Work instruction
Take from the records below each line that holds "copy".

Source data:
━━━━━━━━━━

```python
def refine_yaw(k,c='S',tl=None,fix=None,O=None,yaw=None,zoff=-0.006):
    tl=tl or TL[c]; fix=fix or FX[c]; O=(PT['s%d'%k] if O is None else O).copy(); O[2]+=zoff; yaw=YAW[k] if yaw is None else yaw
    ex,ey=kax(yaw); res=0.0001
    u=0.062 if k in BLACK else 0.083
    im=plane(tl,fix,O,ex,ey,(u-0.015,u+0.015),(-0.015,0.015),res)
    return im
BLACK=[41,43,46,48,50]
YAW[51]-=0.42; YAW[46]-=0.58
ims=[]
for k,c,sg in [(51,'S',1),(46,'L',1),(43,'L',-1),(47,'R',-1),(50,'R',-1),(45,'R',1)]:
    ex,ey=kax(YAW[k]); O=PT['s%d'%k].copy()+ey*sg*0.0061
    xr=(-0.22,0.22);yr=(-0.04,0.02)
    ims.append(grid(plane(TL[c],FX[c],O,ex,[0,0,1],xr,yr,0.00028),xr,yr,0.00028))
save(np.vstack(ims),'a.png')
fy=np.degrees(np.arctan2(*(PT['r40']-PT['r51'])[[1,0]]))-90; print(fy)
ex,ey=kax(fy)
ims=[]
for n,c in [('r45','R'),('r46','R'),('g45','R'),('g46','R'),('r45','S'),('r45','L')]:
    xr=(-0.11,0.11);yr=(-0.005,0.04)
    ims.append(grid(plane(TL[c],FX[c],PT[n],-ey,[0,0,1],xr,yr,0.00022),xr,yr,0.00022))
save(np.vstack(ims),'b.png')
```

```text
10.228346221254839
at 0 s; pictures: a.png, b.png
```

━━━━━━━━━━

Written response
    tl=tl or TL[c]; fix=fix or FX[c]; O=(PT['s%d'%k] if O is None else O).copy(); O[2]+=zoff; yaw=YAW[k] if yaw is None else yaw
    ex,ey=kax(YAW[k]); O=PT['s%d'%k].copy()+ey*sg*0.0061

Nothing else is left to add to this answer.